Letter to Dunoon Project on rewilding…

The Dunoon Project is a fantastic, ambitious, community led project, which intends to bring the hills of Cowal into Community ownership and establish a tourist hot spot with zip wires, toboggan runs, mountain bike runs and visitors centres. If it all works out, it could transform this area.

I wrote to them today, saying this;

Dear Dunoon Project


I have been following your progress with great interest, attending two public meetings and reading all your blurb. You deserve the highest praise for your vision, ambition and community mindedness and I for one want to thank you for what you are trying to achieve. I hear on the grapevine that the project evaluation report is now complete, and I look forward to reading this as soon as you are able to release it. I know that you are looking in to ways of making sure that the project actively involves and engages with the wider community at all levels so in particular, I hope that the report is able to give some indications as to how you might achieve this goal.


However, my reason for contacting you at this time is because I was reflecting on the challenge being brought to our political system by ‘Extinction Rebellion’. I began to think about this challenge from a Cowal perspective. What environmental choices are within the gifting of this community, both in terms of holding our own politicians to account and (as with the Dunoon Project) imagining direct community action? It occurred to me that the scale of the Dunoon Project offers a unique opportunity to make a major impact on the environment and ecology of this region.


The Cowal hills are beautiful, but also broken. The once-thriving, richly layered and interdependent eco-system of the great arboreal rain forest has been largely destroyed. Some things are gone forever; the giant elk and the hairy elephants disappeared thousands of years ago, followed by bears and wolves and then countless small animals and insects. Despite the strength of iconic species such as the red squirrel and pine marten in our area, many less celebrated species are declining and under great pressure. We cut down all the old trees and replaced them with contour-planted conifers that act as a barrier to wilderness, and are themselves a barren habitat, by comparison to what was there before. You may think that I overstate my case, that things are really not so bad, but sadly if you speak to any ecologist (which I am not) they may well tell you that I am understating the scale of the disaster that we have wreaked on our local environment. Consider the exploding numbers of deer, who have no natural predators. Everything is out of balance.
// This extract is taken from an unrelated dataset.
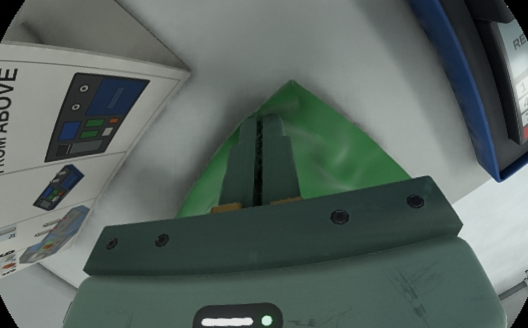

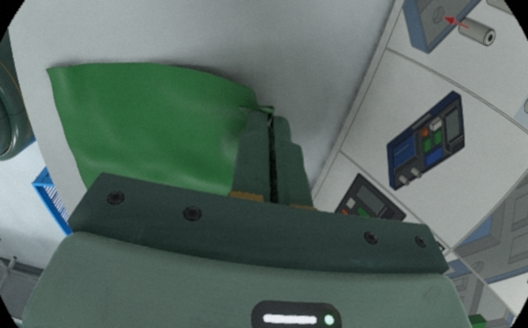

I have listened carefully to what the Dunoon Project has said about your environmental aims, and welcome them, but it seems to me that they were mostly cast in terms of ‘doing minimal harm’. I wonder, given the ambitious nature of the project, whether this is enough? After all, we might be able to do so much better than this because preservation is no longer enough. We have to look towards restoration.


It is not too late for Cowal. There are many examples inspiring of rewilding projects across Scotland. If you have time to do some of your own reading, there is a lot of information here; http://www.rewildscotland.org/


Imagine the forests returning to their natural state; Birch and Oak, which support hundreds of unique creatures. Crucially, the concept of rewilding can in many ways go hand-in-hand with tourism. Think of what the re-introduction of Beavers (often described as ‘eco-engineers’) has done for Mid Argyll, or the Sea Eagles for Mull.


The Dunoon Project has the potential to bring a lot of people into our hills. We can give them a thrill, but perhaps we can also give them a taste of something that is truly wild. Imagine how different our hills would be if there were areas in which Wolves or Lynx were roaming? There is increasing evidence that the re-introduction of carnivores has a remarkable effect on the whole of the food chain.


There is a cost to all this, but in a world that is beginning to come alive to the alternative, I would argue that we have no choice. We have to take any opportunity to seek to redress the balance. We have to (literally) rebel against extinction, and so my plea is for the Dunoon Project to do just that. Help us re-create an environment in Cowal that becomes an example of what is possible- something that we can all be proud of, and something that, rather than ‘consuming’ in the manner of small touristic excursions, we can all participate within.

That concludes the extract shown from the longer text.